Ese encargo lo ha recibido de Jesús ya durante su vida terrena. Para enviarnos a predicar escogió él a sus discípulos, y por esto los llamó “Apóstoles”, enviados, misioneros. (Marcos 3, 14; Lucas 6, 13). Con ellos realiza un ensayo de misión (Mateo 5, 12; Lucas 10, 1-12), Dándoles instrucciones especiales que incluyen ya el carácter de publicidad y de universalidad de la misma (Mateo 8, 11; 10, 27).

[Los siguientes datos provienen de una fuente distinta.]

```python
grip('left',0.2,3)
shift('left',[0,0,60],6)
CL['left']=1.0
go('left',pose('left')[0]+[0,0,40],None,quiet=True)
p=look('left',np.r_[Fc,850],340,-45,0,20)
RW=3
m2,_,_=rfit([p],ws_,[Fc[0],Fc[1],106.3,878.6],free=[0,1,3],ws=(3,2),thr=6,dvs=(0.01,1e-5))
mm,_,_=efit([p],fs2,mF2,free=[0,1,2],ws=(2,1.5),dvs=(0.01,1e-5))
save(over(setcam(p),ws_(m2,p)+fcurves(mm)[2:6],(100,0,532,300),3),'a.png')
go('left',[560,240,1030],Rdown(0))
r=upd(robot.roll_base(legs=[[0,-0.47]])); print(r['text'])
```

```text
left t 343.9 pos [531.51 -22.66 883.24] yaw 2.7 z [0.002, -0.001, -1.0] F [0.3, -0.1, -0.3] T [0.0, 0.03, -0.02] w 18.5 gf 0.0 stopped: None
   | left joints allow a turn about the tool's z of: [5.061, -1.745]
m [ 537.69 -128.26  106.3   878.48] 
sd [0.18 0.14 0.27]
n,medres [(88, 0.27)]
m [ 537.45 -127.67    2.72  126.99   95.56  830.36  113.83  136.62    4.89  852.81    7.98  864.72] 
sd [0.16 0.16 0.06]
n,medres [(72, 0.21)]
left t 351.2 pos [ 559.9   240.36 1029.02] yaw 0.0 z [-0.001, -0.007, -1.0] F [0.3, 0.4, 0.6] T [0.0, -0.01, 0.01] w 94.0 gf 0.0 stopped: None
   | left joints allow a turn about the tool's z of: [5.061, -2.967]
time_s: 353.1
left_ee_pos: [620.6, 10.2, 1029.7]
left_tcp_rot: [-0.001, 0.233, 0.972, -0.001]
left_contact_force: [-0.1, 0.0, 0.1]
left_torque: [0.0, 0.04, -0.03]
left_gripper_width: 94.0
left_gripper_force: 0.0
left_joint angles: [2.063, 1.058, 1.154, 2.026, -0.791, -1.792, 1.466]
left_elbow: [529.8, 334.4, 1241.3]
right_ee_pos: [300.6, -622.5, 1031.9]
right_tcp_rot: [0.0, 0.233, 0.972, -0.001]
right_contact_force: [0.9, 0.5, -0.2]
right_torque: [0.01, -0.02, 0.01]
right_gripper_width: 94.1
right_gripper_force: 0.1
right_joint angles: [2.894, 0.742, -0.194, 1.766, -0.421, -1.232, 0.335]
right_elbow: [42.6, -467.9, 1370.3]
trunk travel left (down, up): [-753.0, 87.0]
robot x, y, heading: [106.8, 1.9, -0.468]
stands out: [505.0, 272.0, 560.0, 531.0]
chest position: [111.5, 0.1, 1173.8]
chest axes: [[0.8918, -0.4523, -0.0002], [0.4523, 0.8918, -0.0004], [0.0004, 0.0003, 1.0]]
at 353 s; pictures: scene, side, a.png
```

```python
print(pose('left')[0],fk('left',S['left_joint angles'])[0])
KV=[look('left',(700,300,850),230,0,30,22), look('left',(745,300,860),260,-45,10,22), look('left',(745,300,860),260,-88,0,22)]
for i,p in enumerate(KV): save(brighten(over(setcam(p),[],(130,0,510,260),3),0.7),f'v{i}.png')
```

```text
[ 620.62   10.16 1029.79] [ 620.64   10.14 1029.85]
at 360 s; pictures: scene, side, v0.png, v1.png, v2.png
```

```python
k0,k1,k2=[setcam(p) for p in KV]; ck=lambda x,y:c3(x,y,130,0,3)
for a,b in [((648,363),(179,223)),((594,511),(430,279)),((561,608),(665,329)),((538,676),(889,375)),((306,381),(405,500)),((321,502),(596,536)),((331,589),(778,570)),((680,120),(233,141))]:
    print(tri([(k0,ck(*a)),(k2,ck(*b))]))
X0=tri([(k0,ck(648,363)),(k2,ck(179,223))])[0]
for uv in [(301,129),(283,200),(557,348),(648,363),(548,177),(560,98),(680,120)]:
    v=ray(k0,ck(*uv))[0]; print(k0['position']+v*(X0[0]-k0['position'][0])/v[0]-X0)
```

El encargo lo confirma y ratifica Jesús después de la resurrección. Me ha sido dado todo poder en el cielo y en la tierra, vallan y enseñen a todas las gentes bautizándolas en el nombre del Padre, y del Hijo y del Espíritu Santo, enseñándoles a observar cuanto yo les he mandado (Mateo 28, 18-19; Marcos 16, 15-18; Lucas 24, 45-49).
La necesidad y urgencia de la tarea misionera la ha expresado San Pablo con rasgos inolvidables: Si evangelizo no es para mí motivo de gloria, sino que me se impone como necesidad. Hay de mí sino evangelizara (1Corintios 9, 16; Romanos 15, 14-24; Efesios 3, 1-13). El contenido de este anuncio que hace la Iglesia cambia de matiz con relación con relación a la predicación de Cristo. Jesús anunciaba el evangelio del Reino. La Iglesia anuncia el evangelio de Cristo. Cristo pasa de anunciador a ser el enunciado, el anuncio tiene por objeto a Cristo: él, el crucificado y rechazado por los Judíos, ha sido resucitado, constituido Mesías, y Señor, sentado a la derecha del Padre (Hechos 2, 32-36); en él está la salvación.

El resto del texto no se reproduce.